Arpit's POV
It was drizzling this morning. I love rain. Well! It is because I used to enjoy the rains with Niharika during college. Whenever it rains, I remember her. So many years have passed but it seems it's just a previous day. No doubt my sister complains that I am stuck in the past. She was too innocent in those days. I wonder if she has changed a lot. She has surely moved on. After all, we aren't teenagers anymore and she doesn't even know that she is indeed, special to me. She doesn't even know that I was attracted to her and I haven't felt such an attraction with anyone till now.

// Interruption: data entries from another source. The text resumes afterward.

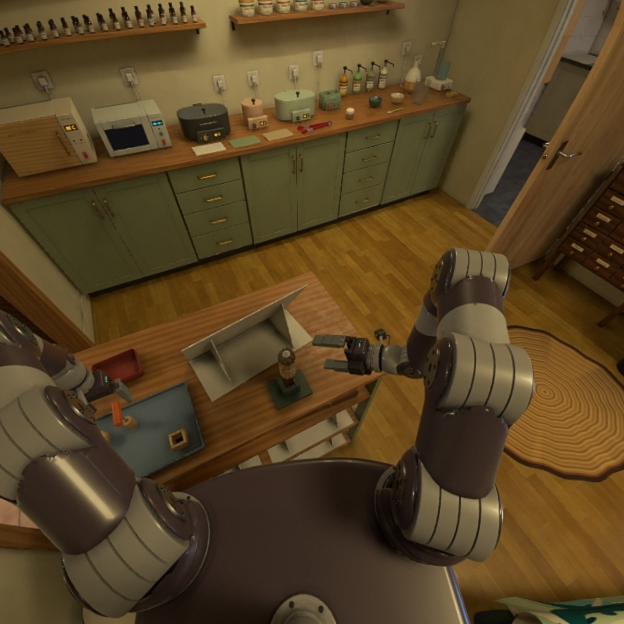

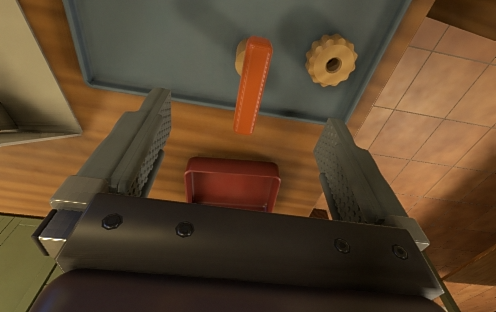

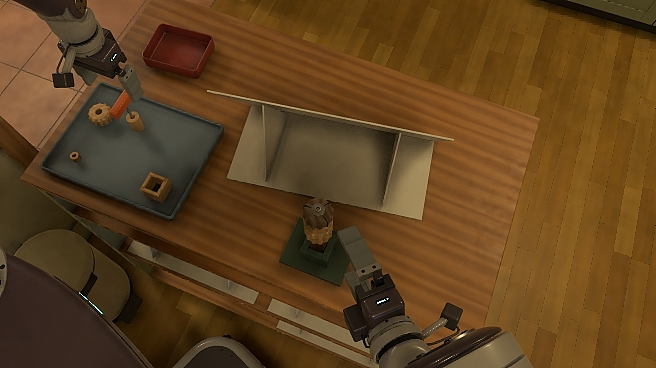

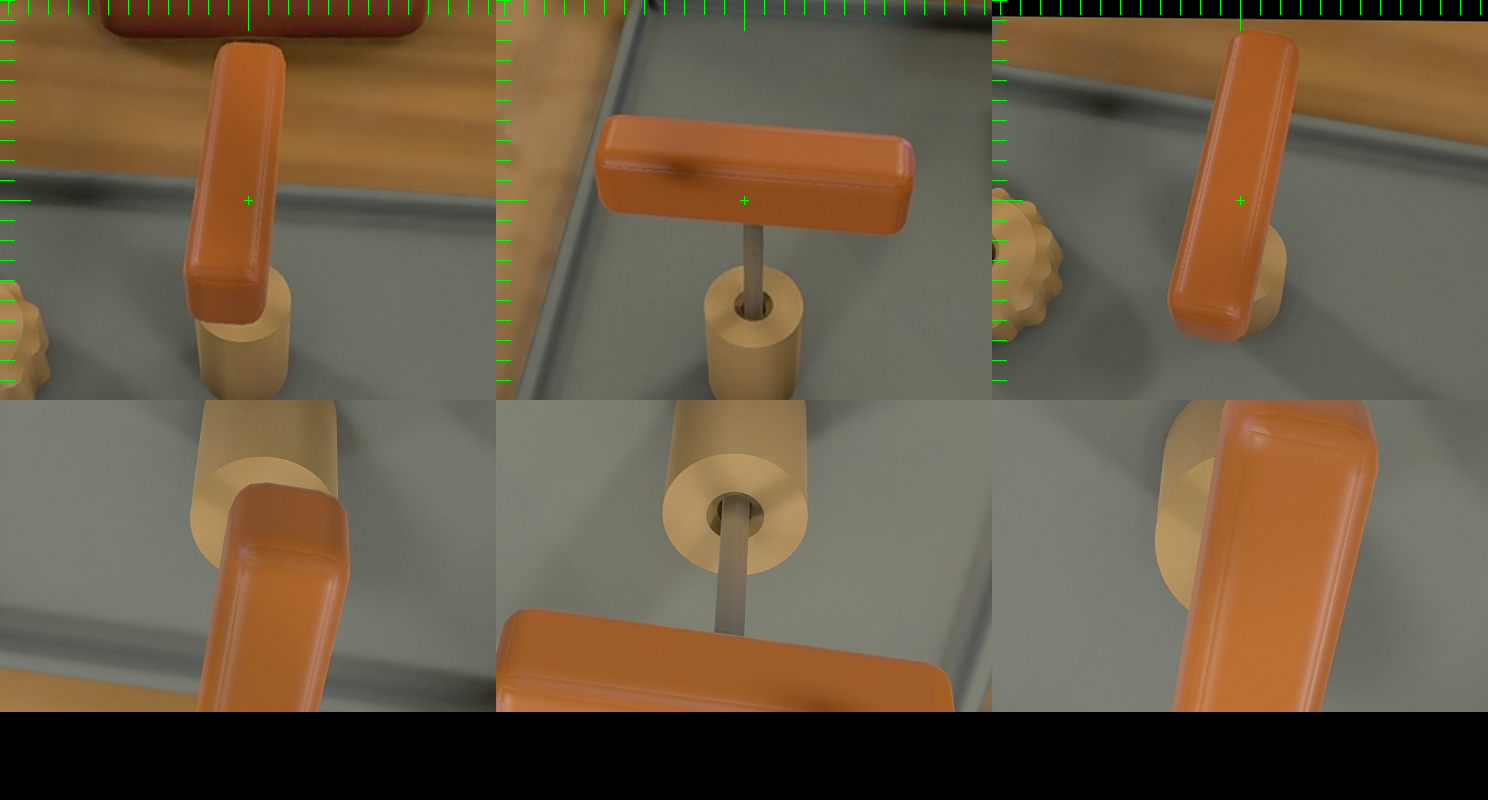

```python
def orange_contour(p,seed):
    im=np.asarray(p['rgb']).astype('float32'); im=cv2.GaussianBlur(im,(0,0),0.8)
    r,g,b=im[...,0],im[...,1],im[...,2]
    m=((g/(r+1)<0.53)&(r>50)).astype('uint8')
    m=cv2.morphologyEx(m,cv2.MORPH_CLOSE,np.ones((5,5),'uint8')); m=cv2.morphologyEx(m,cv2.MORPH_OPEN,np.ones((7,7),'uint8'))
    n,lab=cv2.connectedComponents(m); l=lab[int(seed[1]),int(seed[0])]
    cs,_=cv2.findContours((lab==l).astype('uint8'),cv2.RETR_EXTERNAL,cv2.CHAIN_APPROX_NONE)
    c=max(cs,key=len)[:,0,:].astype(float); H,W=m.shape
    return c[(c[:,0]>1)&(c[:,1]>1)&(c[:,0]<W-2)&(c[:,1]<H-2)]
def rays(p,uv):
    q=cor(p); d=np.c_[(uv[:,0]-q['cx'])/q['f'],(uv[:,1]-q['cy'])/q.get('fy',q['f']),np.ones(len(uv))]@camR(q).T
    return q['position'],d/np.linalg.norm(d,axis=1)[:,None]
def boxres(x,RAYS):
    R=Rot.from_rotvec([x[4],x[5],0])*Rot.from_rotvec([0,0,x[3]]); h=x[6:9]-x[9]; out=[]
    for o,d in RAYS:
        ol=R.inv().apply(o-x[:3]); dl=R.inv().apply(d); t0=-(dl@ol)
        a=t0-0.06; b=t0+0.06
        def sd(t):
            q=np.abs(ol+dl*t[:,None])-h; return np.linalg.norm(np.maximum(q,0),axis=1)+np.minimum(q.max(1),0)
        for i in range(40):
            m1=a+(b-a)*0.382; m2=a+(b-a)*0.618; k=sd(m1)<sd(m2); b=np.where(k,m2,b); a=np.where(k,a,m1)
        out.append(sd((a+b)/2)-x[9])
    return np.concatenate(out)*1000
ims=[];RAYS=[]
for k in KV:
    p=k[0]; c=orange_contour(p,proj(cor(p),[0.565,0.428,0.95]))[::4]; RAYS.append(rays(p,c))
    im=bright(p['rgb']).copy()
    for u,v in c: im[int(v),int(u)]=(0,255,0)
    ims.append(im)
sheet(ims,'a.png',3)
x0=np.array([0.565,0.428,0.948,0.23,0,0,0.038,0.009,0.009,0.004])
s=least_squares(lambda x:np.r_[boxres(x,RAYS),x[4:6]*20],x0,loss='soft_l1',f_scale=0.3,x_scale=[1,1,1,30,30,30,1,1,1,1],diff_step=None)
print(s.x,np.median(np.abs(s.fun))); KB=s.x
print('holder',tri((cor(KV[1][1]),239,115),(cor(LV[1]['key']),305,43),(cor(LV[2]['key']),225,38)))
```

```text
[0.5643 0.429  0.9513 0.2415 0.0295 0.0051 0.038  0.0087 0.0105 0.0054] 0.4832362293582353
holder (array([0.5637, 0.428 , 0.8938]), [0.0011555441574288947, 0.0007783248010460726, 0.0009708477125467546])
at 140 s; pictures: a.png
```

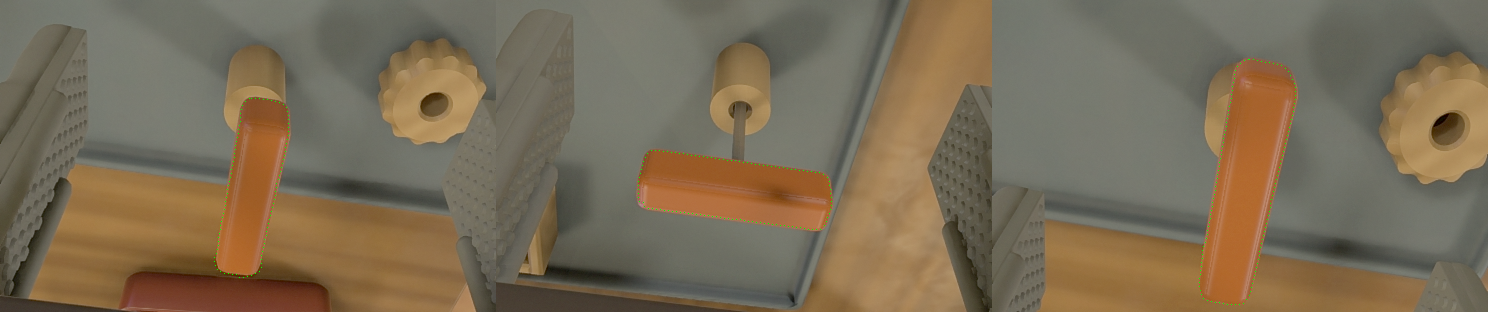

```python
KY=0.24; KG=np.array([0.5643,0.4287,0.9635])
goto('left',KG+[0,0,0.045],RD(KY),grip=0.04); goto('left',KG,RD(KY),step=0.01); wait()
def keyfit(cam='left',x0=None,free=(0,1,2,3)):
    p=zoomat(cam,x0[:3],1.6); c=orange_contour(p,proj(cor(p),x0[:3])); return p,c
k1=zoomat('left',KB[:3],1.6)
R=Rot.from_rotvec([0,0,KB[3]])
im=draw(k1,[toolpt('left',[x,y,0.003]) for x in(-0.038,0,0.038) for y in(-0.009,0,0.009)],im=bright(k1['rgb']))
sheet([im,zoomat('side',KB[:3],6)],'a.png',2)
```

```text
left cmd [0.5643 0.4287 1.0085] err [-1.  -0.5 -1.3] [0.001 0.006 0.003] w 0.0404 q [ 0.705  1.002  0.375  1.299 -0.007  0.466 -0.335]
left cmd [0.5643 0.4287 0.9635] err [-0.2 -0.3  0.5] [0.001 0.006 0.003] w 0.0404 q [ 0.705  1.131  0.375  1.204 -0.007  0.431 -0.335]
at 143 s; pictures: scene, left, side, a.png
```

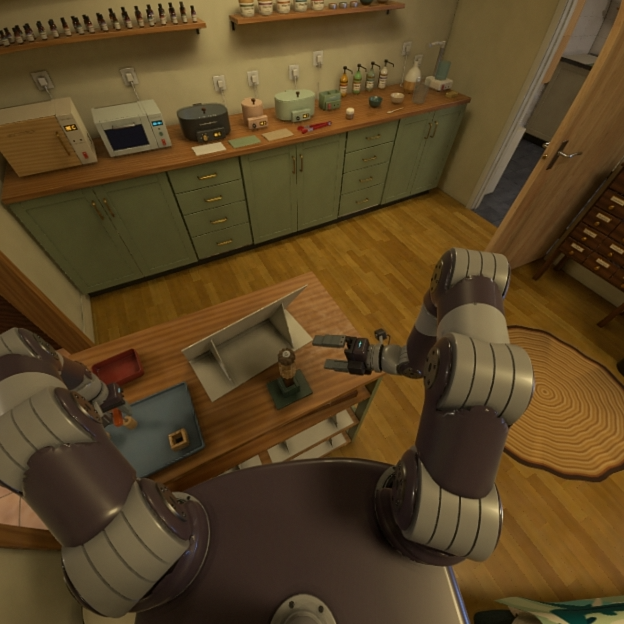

Since I will be meeting her today because it is my first day for work, I remembered one of our stupid adventure which gave me goosebumps literally.
*****
Once during our second year, she had been wearing a white top and black jeans. It was during the month of September and it started pouring like cats and dogs. Niharika and I were studying together on the lawn. She removed all her books and mine too as we ran towards the shade. She went into the lawn to enjoy the rains. She appeared as a Greek Goddess drenched in water. I was immediately sexually attracted to her for the first time that day. I remember vividly she had called me too and I couldn't stop myself despite I despised rains. Going near her, I could see her black bra forming the outline of her attractive breasts as the transparent top had stuck on her wet skin. She seemed so innocent as she was oblivious to this fact. She was purely enjoying the rain dancing to her own tune!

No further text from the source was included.